Electronics Mart India Ltd’s recent quarterly results indicate a company at a crossroads. The flat financial trend score suggests that the sharp declines of the past may be stabilising, but the path to sustained growth remains uncertain. Investors should weigh the strong revenue and PBDIT growth against the challenges of rising interest costs, declining cash reserves, and low capital efficiency.

Given the company’s mixed signals, a cautious approach is advisable. The stock’s recent outperformance relative to the Sensex in the short term may reflect market optimism about a turnaround, but the longer-term underperformance and fundamental concerns temper enthusiasm. Monitoring upcoming quarterly results for confirmation of margin expansion and improved return metrics will be critical.

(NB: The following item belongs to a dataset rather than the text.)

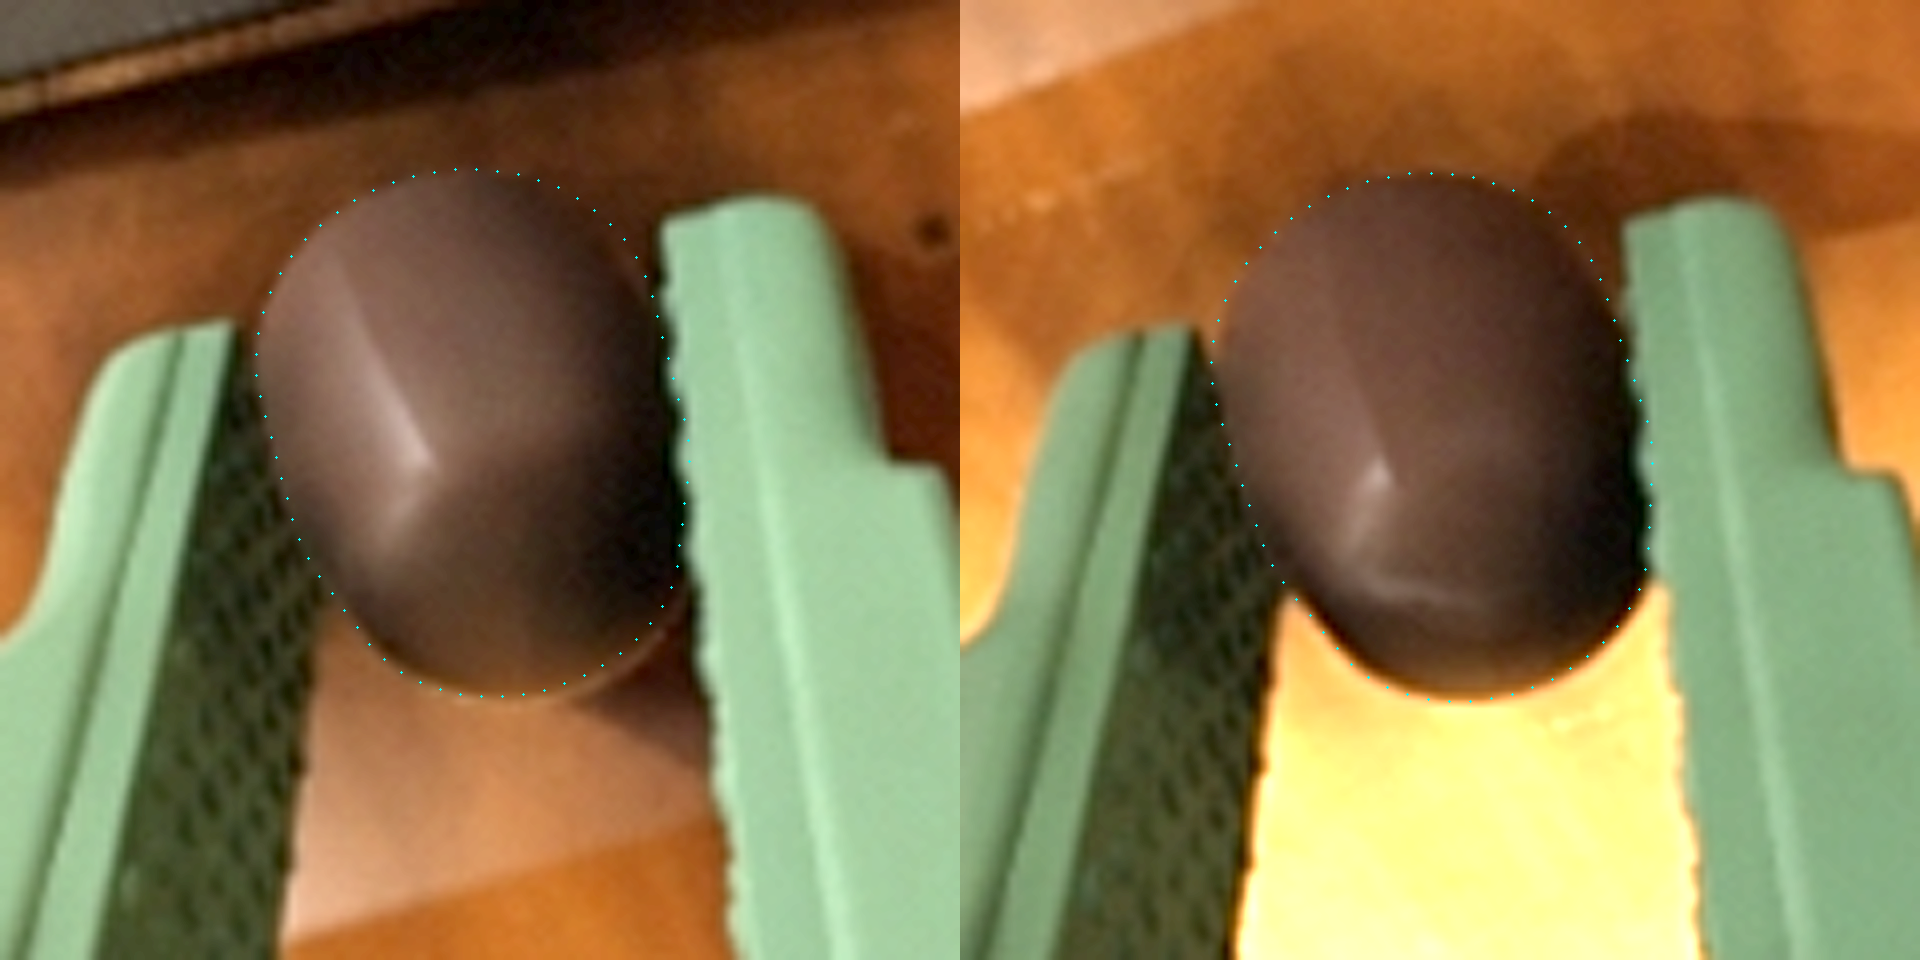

In the context of the diversified retail sector, Electronics Mart faces intense competition and evolving consumer preferences. Strategic initiatives to improve operational leverage, reduce debt costs, and enhance cash flow generation will be key to regaining investor confidence and improving its Mojo Grade further.

Summary

To summarise, Electronics Mart India Ltd’s December 2025 quarter delivered record net sales and PBDIT, alongside strong quarterly PAT growth. However, the broader financial picture remains mixed with flat overall trends, rising interest expenses, and low ROCE. The stock’s recent price gains contrast with longer-term underperformance, reflecting investor uncertainty. The recent upgrade from Strong Sell to Sell by MarketsMOJO acknowledges progress but underscores the need for continued improvement.

Investors should remain vigilant, analysing future earnings releases and sector developments to assess whether Electronics Mart can convert its recent operational gains into sustainable profitability and shareholder value.